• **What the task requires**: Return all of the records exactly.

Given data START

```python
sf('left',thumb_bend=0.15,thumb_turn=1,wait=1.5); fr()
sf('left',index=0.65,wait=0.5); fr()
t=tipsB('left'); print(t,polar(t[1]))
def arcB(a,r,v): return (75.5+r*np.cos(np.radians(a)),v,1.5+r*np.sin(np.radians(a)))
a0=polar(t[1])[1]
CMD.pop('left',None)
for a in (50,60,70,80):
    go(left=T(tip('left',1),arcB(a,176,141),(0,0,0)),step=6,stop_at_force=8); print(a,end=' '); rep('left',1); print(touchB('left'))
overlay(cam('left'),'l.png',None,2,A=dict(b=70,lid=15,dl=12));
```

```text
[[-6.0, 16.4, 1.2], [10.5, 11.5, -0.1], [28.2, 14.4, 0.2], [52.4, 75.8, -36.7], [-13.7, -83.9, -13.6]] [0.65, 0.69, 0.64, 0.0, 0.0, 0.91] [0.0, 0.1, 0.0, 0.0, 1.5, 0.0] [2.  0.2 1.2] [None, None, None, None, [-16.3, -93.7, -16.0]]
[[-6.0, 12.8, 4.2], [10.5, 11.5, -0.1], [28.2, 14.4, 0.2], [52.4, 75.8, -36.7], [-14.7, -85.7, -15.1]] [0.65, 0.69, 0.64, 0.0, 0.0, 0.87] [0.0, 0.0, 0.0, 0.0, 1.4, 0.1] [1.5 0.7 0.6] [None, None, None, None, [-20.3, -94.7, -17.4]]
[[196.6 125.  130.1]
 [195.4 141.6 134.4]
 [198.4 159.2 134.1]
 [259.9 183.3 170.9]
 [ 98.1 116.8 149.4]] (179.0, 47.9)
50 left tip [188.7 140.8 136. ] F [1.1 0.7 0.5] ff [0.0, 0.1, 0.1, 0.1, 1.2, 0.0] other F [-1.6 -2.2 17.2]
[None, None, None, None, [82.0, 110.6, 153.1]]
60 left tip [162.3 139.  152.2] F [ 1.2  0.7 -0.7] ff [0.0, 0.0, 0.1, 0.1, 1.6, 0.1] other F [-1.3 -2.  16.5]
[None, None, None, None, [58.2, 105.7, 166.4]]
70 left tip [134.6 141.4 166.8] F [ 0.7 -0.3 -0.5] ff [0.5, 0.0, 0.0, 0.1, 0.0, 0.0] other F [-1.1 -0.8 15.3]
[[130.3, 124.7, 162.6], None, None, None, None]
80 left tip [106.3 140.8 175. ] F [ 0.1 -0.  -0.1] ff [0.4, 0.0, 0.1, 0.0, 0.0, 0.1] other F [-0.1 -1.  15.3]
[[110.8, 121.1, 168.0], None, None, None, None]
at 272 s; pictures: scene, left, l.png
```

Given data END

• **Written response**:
```python
sf('left',thumb_bend=0.15,thumb_turn=1,wait=1.5); fr()
sf('left',index=0.65,wait=0.5); fr()
t=tipsB('left'); print(t,polar(t[1]))
def arcB(a,r,v): return (75.5+r*np.cos(np.radians(a)),v,1.5+r*np.sin(np.radians(a)))
a0=polar(t[1])[1]
CMD.pop('left',None)
for a in (50,60,70,80):
    go(left=T(tip('left',1),arcB(a,176,141),(0,0,0)),step=6,stop_at_force=8); print(a,end=' '); rep('left',1); print(touchB('left'))
overlay(cam('left'),'l.png',None,2,A=dict(b=70,lid=15,dl=12));
```

```text
[[-6.0, 16.4, 1.2], [10.5, 11.5, -0.1], [28.2, 14.4, 0.2], [52.4, 75.8, -36.7], [-13.7, -83.9, -13.6]] [0.65, 0.69, 0.64, 0.0, 0.0, 0.91] [0.0, 0.1, 0.0, 0.0, 1.5, 0.0] [2.  0.2 1.2] [None, None, None, None, [-16.3, -93.7, -16.0]]
[[-6.0, 12.8, 4.2], [10.5, 11.5, -0.1], [28.2, 14.4, 0.2], [52.4, 75.8, -36.7], [-14.7, -85.7, -15.1]] [0.65, 0.69, 0.64, 0.0, 0.0, 0.87] [0.0, 0.0, 0.0, 0.0, 1.4, 0.1] [1.5 0.7 0.6] [None, None, None, None, [-20.3, -94.7, -17.4]]
[[196.6 125.  130.1]
 [195.4 141.6 134.4]
 [198.4 159.2 134.1]
 [259.9 183.3 170.9]
 [ 98.1 116.8 149.4]] (179.0, 47.9)
50 left tip [188.7 140.8 136. ] F [1.1 0.7 0.5] ff [0.0, 0.1, 0.1, 0.1, 1.2, 0.0] other F [-1.6 -2.2 17.2]
[None, None, None, None, [82.0, 110.6, 153.1]]
60 left tip [162.3 139.  152.2] F [ 1.2  0.7 -0.7] ff [0.0, 0.0, 0.1, 0.1, 1.6, 0.1] other F [-1.3 -2.  16.5]
[None, None, None, None, [58.2, 105.7, 166.4]]
70 left tip [134.6 141.4 166.8] F [ 0.7 -0.3 -0.5] ff [0.5, 0.0, 0.0, 0.1, 0.0, 0.0] other F [-1.1 -0.8 15.3]
[[130.3, 124.7, 162.6], None, None, None, None]
80 left tip [106.3 140.8 175. ] F [ 0.1 -0.  -0.1] ff [0.4, 0.0, 0.1, 0.0, 0.0, 0.1] other F [-0.1 -1.  15.3]
[[110.8, 121.1, 168.0], None, None, None, None]
at 272 s; pictures: scene, left, l.png
```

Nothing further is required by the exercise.